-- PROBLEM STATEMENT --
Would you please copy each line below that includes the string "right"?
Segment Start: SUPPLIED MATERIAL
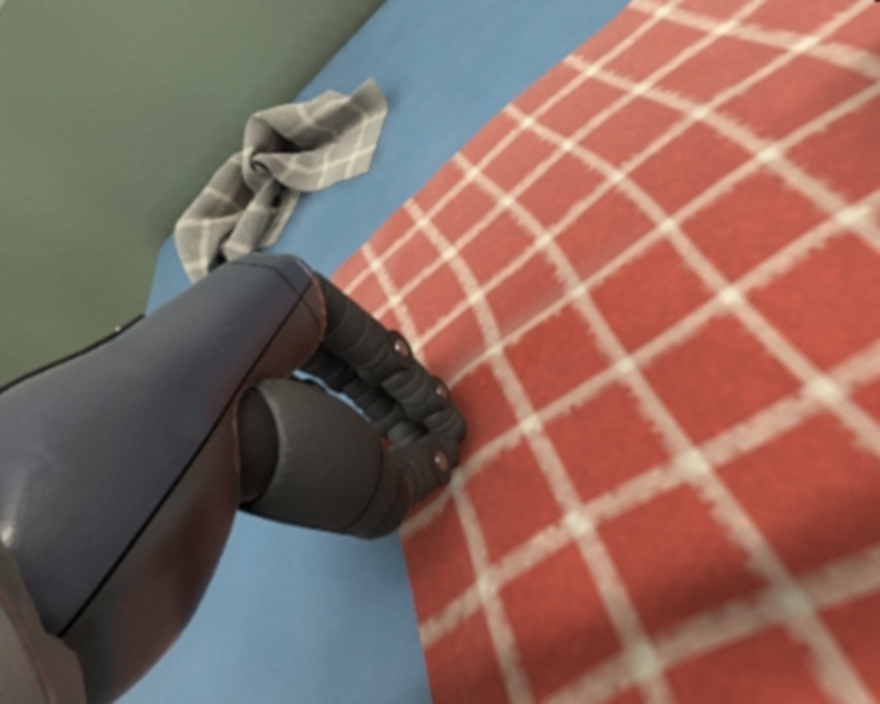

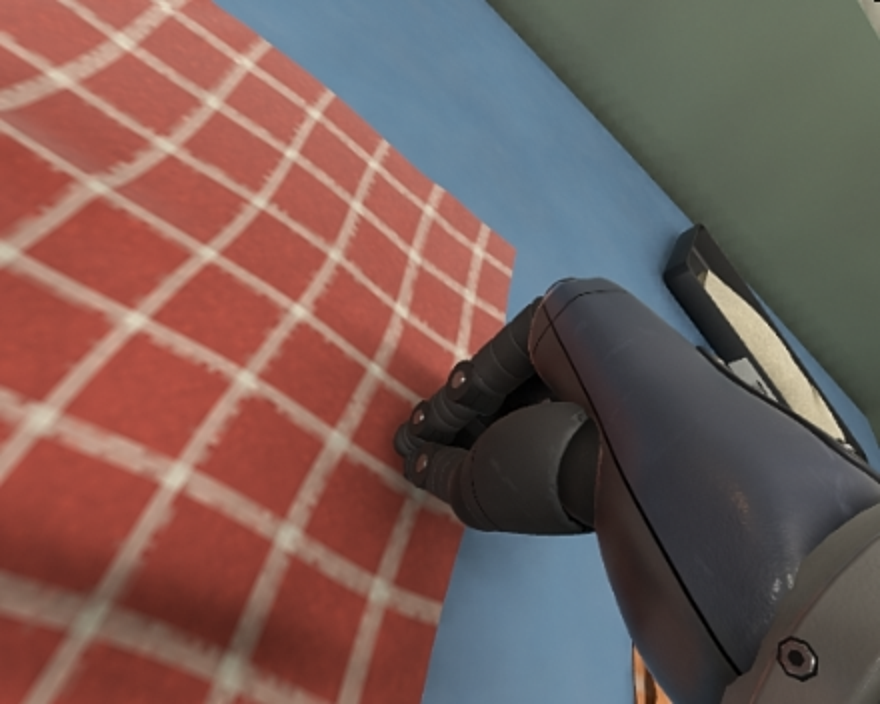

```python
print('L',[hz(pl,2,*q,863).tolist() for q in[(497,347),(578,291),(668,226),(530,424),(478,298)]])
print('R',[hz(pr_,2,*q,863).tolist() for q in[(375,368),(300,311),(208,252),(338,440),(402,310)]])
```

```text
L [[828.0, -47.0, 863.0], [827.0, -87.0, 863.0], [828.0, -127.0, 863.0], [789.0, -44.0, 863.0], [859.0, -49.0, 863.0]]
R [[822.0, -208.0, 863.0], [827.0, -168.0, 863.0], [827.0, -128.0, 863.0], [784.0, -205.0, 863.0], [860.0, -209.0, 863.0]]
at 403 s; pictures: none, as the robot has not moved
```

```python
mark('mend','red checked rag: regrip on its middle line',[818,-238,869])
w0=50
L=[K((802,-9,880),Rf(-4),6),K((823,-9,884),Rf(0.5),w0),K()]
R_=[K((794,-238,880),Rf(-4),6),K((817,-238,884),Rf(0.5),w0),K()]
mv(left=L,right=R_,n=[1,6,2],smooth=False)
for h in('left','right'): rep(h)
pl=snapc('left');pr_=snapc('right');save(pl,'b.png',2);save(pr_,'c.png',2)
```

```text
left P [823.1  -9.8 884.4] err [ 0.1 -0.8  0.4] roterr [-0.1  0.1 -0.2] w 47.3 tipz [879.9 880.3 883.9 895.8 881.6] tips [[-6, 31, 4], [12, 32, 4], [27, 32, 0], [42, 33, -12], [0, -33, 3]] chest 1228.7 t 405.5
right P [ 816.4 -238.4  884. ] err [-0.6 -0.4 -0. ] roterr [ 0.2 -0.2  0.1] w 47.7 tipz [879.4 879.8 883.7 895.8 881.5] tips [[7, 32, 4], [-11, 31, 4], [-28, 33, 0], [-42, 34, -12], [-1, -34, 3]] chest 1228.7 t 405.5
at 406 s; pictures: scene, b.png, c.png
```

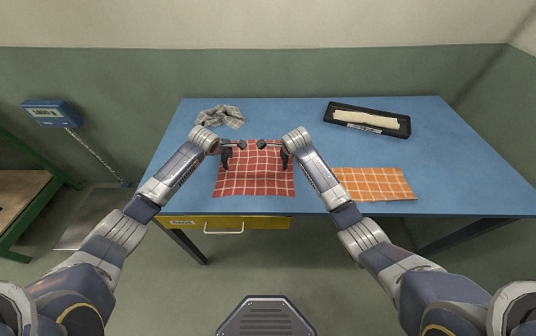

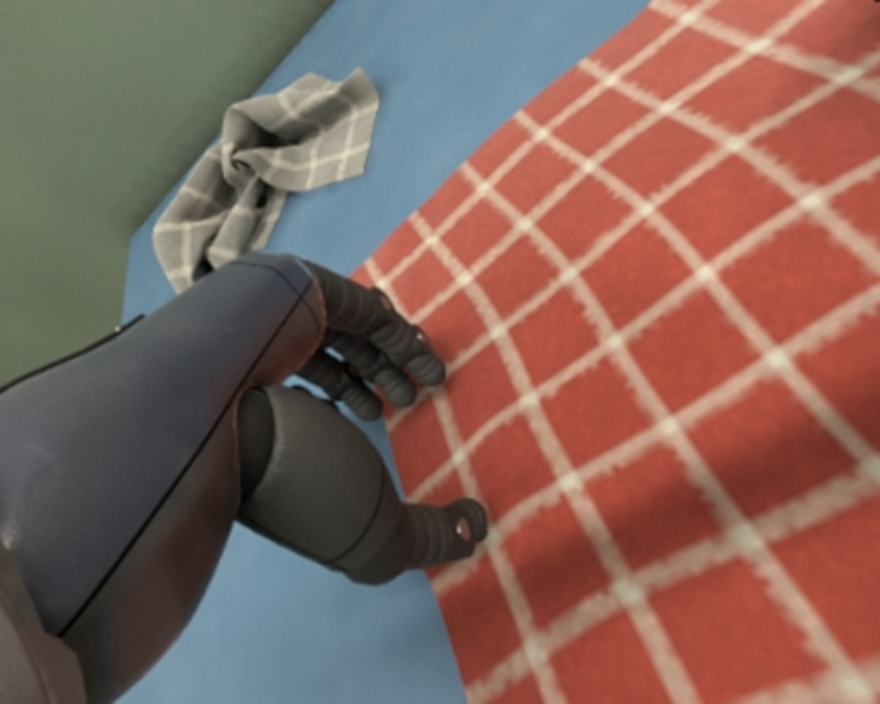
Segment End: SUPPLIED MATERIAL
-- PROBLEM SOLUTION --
mv(left=L,right=R_,n=[1,6,2],smooth=False)
for h in('left','right'): rep(h)
pl=snapc('left');pr_=snapc('right');save(pl,'b.png',2);save(pr_,'c.png',2)
right P [ 816.4 -238.4  884. ] err [-0.6 -0.4 -0. ] roterr [ 0.2 -0.2  0.1] w 47.7 tipz [879.4 879.8 883.7 895.8 881.5] tips [[7, 32, 4], [-11, 31, 4], [-28, 33, 0], [-42, 34, -12], [-1, -34, 3]] chest 1228.7 t 405.5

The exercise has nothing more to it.